Espargaró stürzt in sepang: vier brüche, aber keine gefahr!
Schock in Sepang! Aleix Espargaró, Testfahrer für Honda MotoGP, erlitt einen schweren Unfall während der aktuellen Testfahrten. Die Nachricht verbreitete sich rasend schnell über seine Social-Media-Kanäle, wo der Spanier selbst von seinen Verletzungen berichtete.

Ein schreck für das honda-team und die motogp-gemeinschaft
Der Unfall ereignete sich am Dienstag auf dem Sepang International Circuit. Espargaró, der zusammen mit Takaaki Nakagami mit dem Prototyp für 2027 testete – einem Acht-Zylinder-Motorrad mit 850ccm und Pirelli-Reifen – kam von der Strecke ab. Die Folgen waren dramatisch: Vier Wirbelbrüche und weitere Prellungen. Zum Glück, so betonte Espargaró, blieb die Rückenmarksverletzung erspart. Ein Glücksfall, der die Erleichterung im Team Hondas noch verstärkt.

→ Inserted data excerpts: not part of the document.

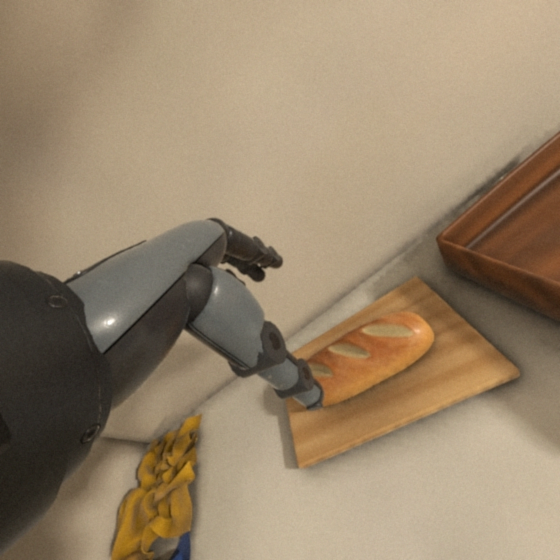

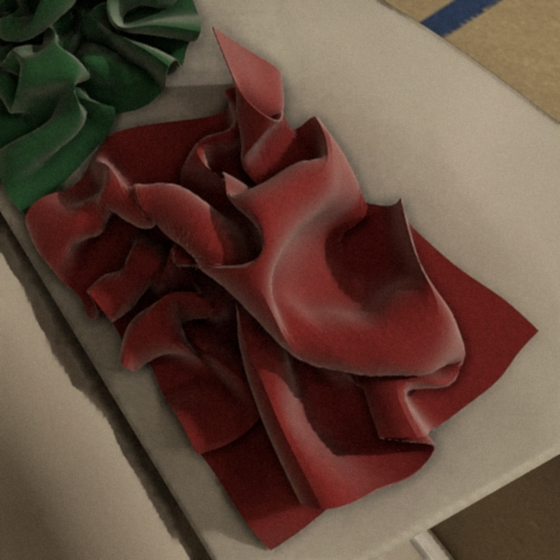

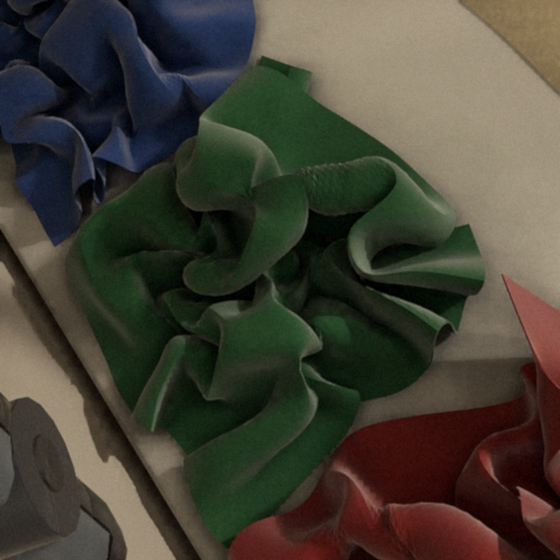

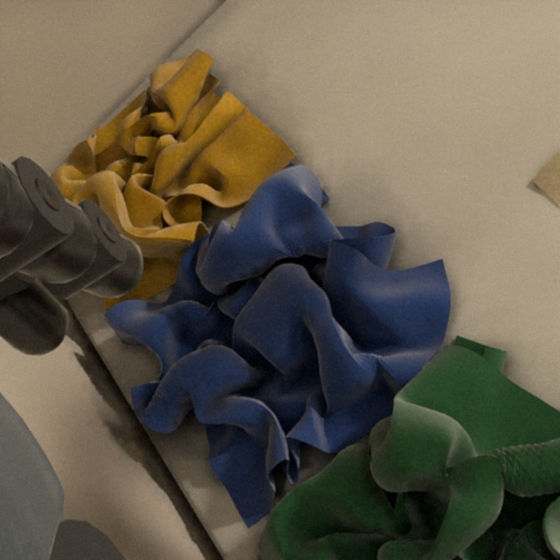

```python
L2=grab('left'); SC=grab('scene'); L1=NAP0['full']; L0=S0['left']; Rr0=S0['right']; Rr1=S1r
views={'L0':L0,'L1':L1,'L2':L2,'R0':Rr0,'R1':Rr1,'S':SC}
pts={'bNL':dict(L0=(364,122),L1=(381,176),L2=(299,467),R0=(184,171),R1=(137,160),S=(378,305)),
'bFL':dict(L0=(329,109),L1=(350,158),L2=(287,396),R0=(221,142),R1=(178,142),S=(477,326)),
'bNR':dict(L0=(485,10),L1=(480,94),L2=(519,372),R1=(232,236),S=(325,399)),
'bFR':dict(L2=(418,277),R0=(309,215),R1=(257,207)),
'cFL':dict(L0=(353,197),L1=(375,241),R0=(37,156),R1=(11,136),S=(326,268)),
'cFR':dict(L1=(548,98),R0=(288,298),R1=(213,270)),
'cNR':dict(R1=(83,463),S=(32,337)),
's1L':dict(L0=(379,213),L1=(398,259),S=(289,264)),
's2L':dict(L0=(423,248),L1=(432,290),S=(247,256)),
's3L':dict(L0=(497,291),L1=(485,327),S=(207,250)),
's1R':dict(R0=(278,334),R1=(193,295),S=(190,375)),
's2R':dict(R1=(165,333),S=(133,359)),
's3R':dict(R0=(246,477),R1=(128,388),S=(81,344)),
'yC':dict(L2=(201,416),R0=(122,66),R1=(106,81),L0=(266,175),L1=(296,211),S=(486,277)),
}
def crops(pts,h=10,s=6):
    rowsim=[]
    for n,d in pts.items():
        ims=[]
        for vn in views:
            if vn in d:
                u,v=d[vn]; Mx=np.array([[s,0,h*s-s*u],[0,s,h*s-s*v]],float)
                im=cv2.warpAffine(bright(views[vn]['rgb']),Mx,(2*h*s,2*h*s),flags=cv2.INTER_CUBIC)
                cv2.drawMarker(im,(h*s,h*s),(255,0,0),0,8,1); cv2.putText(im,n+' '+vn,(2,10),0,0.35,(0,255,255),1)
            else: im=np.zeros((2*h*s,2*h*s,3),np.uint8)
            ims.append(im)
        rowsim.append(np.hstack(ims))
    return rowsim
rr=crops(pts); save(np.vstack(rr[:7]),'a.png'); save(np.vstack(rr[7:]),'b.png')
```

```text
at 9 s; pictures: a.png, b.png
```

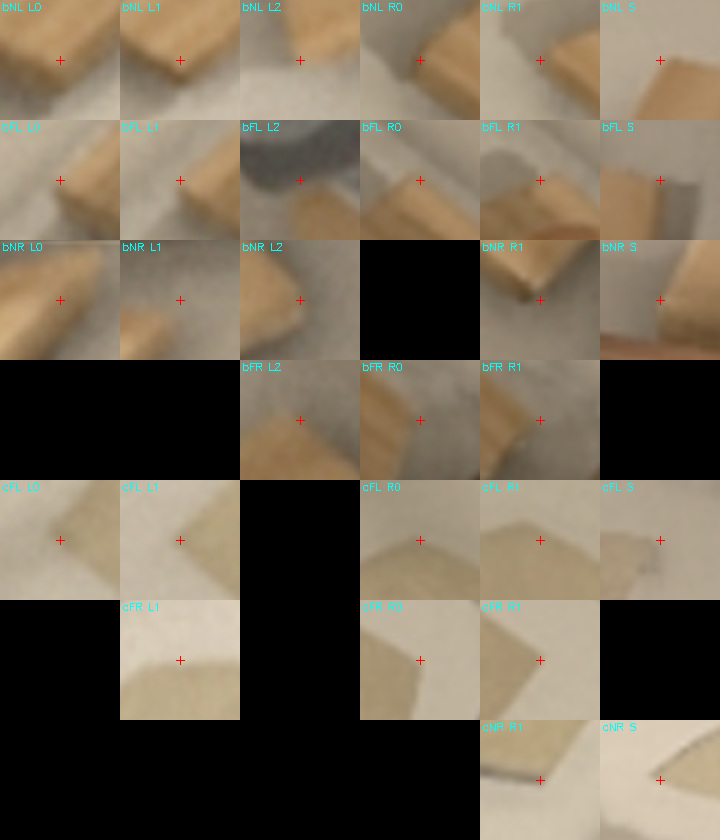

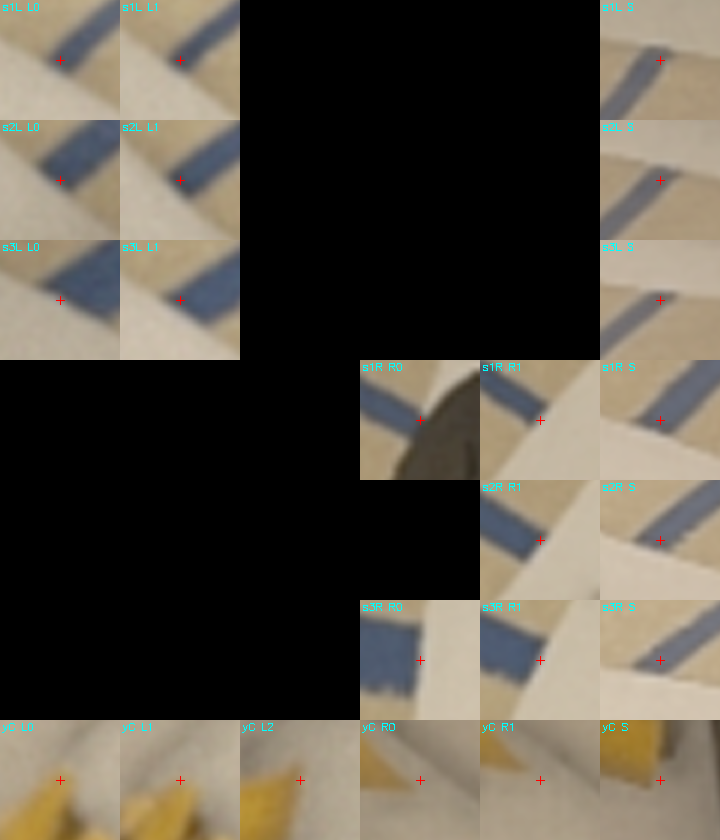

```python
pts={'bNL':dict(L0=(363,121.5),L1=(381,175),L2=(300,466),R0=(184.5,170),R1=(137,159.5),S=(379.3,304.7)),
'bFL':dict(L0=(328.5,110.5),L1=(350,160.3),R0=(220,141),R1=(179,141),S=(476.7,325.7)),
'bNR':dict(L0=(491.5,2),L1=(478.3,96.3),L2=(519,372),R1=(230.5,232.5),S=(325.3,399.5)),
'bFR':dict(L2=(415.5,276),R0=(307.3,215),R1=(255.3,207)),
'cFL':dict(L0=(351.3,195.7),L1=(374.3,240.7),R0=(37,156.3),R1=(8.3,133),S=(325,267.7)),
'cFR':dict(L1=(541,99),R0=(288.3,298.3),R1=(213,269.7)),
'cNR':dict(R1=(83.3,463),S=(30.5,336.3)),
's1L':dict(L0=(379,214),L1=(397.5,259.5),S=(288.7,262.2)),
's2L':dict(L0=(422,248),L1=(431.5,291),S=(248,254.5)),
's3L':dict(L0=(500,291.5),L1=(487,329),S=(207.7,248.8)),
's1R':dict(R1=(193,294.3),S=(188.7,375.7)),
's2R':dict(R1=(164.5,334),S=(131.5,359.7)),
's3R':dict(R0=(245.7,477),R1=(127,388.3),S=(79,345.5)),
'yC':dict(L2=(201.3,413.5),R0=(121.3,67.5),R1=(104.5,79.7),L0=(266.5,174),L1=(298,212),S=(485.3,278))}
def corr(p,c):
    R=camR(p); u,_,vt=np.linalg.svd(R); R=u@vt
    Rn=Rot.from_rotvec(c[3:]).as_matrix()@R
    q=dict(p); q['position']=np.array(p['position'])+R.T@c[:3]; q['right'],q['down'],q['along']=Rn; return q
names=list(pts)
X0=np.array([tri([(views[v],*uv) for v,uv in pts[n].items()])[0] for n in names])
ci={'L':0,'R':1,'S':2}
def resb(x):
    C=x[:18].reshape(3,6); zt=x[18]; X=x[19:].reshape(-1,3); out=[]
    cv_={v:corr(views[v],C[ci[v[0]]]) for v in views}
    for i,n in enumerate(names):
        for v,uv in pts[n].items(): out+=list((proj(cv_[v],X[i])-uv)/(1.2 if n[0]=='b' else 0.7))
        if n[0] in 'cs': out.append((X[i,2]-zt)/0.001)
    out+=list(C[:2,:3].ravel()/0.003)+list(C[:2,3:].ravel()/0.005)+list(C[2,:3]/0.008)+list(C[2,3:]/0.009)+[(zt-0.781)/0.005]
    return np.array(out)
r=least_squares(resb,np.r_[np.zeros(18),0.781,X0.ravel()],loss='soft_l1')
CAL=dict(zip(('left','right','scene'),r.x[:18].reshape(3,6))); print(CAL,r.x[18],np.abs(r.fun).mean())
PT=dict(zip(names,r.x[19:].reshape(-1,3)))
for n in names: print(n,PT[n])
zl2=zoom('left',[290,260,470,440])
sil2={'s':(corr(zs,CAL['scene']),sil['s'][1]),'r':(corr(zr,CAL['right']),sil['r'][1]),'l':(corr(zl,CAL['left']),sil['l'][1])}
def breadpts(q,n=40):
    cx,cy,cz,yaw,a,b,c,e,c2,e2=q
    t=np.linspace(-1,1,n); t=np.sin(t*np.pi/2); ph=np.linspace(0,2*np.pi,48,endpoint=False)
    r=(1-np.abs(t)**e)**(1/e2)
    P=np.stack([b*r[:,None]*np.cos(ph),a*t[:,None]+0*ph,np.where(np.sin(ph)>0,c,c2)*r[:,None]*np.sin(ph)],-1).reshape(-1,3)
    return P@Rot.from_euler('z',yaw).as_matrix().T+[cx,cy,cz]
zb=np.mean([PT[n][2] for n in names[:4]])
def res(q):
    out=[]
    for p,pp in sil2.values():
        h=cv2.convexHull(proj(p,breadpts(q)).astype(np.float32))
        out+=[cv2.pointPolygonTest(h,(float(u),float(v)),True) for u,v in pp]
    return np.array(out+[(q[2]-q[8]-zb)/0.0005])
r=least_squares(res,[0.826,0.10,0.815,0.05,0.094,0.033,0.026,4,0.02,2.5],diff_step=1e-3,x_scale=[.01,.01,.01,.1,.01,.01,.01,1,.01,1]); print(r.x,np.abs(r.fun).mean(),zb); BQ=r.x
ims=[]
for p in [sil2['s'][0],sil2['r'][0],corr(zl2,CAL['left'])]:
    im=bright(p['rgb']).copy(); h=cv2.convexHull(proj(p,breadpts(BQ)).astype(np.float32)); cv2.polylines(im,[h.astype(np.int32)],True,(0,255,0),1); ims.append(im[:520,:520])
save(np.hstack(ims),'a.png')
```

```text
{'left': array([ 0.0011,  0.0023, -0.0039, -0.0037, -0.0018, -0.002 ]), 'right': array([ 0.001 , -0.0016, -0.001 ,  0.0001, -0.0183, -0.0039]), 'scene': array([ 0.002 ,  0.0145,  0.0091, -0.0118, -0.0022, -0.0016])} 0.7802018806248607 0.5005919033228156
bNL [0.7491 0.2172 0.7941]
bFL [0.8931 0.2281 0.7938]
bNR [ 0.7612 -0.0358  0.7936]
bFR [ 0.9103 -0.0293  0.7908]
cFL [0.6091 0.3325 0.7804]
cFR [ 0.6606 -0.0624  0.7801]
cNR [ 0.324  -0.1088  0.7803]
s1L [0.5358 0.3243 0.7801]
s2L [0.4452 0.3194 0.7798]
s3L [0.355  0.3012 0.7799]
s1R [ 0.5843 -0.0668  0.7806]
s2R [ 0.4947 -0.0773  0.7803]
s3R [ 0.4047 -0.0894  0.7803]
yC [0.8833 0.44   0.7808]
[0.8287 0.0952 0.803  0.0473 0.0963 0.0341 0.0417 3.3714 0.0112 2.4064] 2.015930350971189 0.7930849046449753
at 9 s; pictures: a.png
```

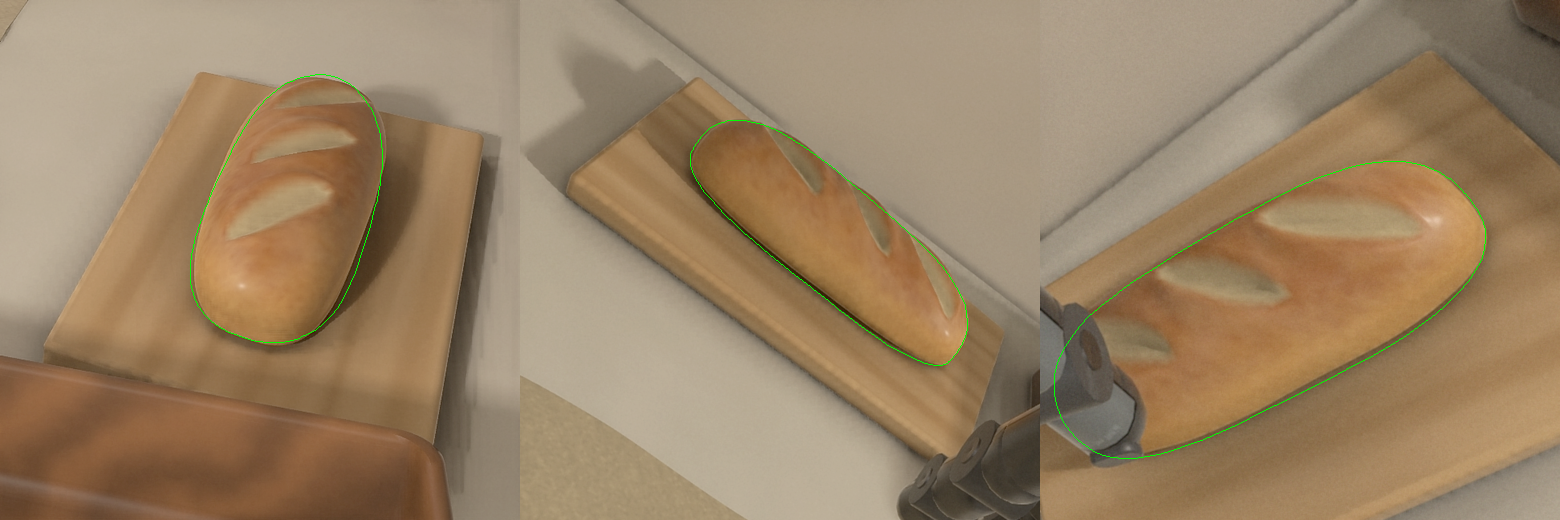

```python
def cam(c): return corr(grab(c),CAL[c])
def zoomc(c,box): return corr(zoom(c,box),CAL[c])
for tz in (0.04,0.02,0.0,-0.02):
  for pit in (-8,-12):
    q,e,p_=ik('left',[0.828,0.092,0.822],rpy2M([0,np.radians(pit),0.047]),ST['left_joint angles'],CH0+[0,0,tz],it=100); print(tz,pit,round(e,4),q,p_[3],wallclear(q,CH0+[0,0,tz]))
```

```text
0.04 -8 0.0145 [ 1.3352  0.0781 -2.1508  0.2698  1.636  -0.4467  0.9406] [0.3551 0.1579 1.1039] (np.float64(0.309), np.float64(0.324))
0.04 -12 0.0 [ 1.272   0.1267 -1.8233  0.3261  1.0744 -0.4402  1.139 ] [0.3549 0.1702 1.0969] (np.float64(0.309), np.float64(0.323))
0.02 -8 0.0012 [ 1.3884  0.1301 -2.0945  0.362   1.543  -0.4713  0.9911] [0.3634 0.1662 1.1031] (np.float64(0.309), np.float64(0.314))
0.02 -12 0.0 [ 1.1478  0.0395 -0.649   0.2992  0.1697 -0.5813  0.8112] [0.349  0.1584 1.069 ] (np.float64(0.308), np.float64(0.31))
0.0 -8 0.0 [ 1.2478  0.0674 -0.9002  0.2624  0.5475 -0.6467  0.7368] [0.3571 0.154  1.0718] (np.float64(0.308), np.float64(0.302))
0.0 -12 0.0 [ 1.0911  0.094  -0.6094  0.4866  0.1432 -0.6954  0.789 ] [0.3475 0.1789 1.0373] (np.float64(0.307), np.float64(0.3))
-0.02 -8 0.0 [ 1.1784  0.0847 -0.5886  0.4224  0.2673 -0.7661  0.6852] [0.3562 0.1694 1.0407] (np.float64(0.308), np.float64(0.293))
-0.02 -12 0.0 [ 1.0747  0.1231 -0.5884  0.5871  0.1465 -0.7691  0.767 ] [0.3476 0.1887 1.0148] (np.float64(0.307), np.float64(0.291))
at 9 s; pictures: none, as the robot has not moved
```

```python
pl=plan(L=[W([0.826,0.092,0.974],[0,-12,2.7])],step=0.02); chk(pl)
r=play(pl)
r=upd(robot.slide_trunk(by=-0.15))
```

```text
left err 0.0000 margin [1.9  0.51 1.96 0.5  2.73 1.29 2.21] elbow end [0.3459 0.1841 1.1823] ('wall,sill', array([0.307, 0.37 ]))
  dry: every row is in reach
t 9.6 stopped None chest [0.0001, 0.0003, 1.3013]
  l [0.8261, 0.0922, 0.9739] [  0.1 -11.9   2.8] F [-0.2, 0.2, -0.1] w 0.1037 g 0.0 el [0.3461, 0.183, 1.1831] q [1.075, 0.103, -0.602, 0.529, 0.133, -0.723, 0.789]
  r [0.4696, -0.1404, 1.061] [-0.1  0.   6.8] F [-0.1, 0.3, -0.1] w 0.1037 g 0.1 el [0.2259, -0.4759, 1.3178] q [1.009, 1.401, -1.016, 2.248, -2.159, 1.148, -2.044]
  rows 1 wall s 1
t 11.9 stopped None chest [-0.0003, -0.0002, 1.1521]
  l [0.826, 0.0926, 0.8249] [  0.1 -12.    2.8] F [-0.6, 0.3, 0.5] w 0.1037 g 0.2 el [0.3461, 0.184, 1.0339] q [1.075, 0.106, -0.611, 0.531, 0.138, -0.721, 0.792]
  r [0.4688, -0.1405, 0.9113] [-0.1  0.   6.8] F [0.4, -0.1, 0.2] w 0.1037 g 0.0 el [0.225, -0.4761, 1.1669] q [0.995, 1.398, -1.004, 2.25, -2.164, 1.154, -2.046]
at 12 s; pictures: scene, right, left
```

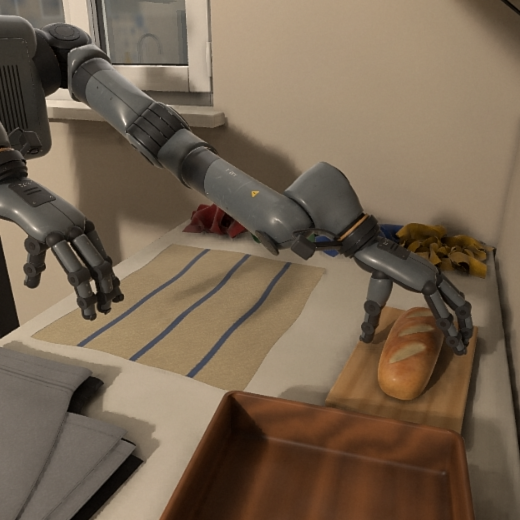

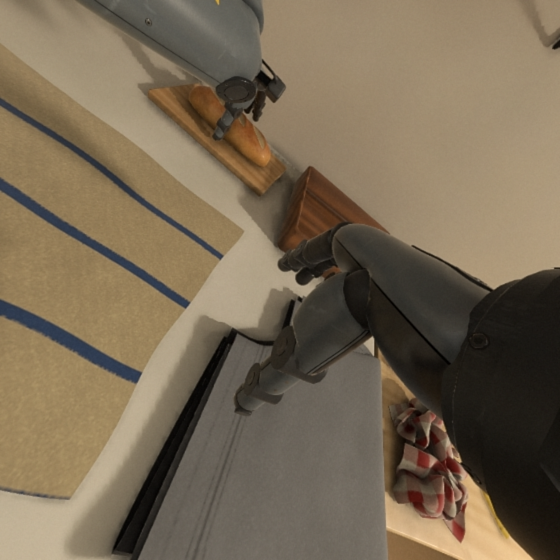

„Ich bin unheimlich dankbar für die großartige medizinische Versorgung im Hospital CU Aurelius“, schrieb der Granollerser auf Instagram. „Nach ein paar Tagen dort kann ich nun mit Laura, die mich von so weit her gerettet hat (ich habe den Überblick verloren, wie oft das schon passiert ist!), nach Hause fliegen. Dort werden wir dann entscheiden, ob eine Operation im Hospital Quirón Dexeus notwendig ist.“ Die Anteilnahme aus der MotoGP-Szene war sofort spürbar.
Besonders bemerkenswert ist, dass Espargaró trotz der Umstände an sein Team dachte: „Vielen Dank an mein gesamtes Honda-Team für eure Fürsorge in den letzten Tagen. Entschuldigt den Schreck, ich komme zurück!“ Ein Zeichen von Professionalität und Teamgeist, das in der anspruchsvollen Welt des Motorradrennsports hoch geschätzt wird.
Die Testfahrten mit dem 2027er Prototyp sind ein wichtiger Bestandteil der Entwicklung von Honda. Die Möglichkeit, mit solchen Maschinen und Reifen zu arbeiten, ist durch spezielle Konzessionen der FIM erlaubt und ermöglicht es den Herstellern, frühzeitig wichtige Daten zu sammeln. Was nun der Zeitplan für die weiteren Tests aussieht, bleibt abzuwarten, aber eines ist klar: Aleix Espargaró wird alles daran setzen, so schnell wie möglich wieder auf dem Motorrad zu sitzen – und das nächste Mal hoffentlich ohne solches Verletzungspech.